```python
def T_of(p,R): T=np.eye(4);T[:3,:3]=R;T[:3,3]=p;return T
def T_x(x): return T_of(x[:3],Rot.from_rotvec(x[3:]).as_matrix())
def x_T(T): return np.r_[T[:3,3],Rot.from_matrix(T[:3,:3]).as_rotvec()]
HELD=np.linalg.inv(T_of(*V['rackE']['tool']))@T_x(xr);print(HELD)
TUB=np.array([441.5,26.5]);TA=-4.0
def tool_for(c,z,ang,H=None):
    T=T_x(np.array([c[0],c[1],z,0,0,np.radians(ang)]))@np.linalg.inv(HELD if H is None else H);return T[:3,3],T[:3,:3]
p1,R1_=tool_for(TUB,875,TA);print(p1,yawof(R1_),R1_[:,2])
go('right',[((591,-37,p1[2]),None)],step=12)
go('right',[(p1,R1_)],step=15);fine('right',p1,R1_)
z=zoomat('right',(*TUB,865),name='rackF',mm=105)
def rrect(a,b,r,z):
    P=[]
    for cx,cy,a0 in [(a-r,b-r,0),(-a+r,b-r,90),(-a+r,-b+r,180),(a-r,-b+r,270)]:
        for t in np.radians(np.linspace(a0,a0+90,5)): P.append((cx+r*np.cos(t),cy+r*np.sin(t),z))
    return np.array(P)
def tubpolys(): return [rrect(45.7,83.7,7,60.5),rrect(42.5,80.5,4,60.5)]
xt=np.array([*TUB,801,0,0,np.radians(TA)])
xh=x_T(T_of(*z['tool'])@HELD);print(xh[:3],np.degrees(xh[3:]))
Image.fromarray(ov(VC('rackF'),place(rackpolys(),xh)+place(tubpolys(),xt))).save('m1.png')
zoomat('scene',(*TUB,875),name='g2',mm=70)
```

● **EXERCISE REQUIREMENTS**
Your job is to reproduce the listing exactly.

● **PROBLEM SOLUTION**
```python
def T_of(p,R): T=np.eye(4);T[:3,:3]=R;T[:3,3]=p;return T
def T_x(x): return T_of(x[:3],Rot.from_rotvec(x[3:]).as_matrix())
def x_T(T): return np.r_[T[:3,3],Rot.from_matrix(T[:3,:3]).as_rotvec()]
HELD=np.linalg.inv(T_of(*V['rackE']['tool']))@T_x(xr);print(HELD)
TUB=np.array([441.5,26.5]);TA=-4.0
def tool_for(c,z,ang,H=None):
    T=T_x(np.array([c[0],c[1],z,0,0,np.radians(ang)]))@np.linalg.inv(HELD if H is None else H);return T[:3,3],T[:3,:3]
p1,R1_=tool_for(TUB,875,TA);print(p1,yawof(R1_),R1_[:,2])
go('right',[((591,-37,p1[2]),None)],step=12)
go('right',[(p1,R1_)],step=15);fine('right',p1,R1_)
z=zoomat('right',(*TUB,865),name='rackF',mm=105)
def rrect(a,b,r,z):
    P=[]
    for cx,cy,a0 in [(a-r,b-r,0),(-a+r,b-r,90),(-a+r,-b+r,180),(a-r,-b+r,270)]:
        for t in np.radians(np.linspace(a0,a0+90,5)): P.append((cx+r*np.cos(t),cy+r*np.sin(t),z))
    return np.array(P)
def tubpolys(): return [rrect(45.7,83.7,7,60.5),rrect(42.5,80.5,4,60.5)]
xt=np.array([*TUB,801,0,0,np.radians(TA)])
xh=x_T(T_of(*z['tool'])@HELD);print(xh[:3],np.degrees(xh[3:]))
Image.fromarray(ov(VC('rackF'),place(rackpolys(),xh)+place(tubpolys(),xt))).save('m1.png')
zoomat('scene',(*TUB,875),name='g2',mm=70)
```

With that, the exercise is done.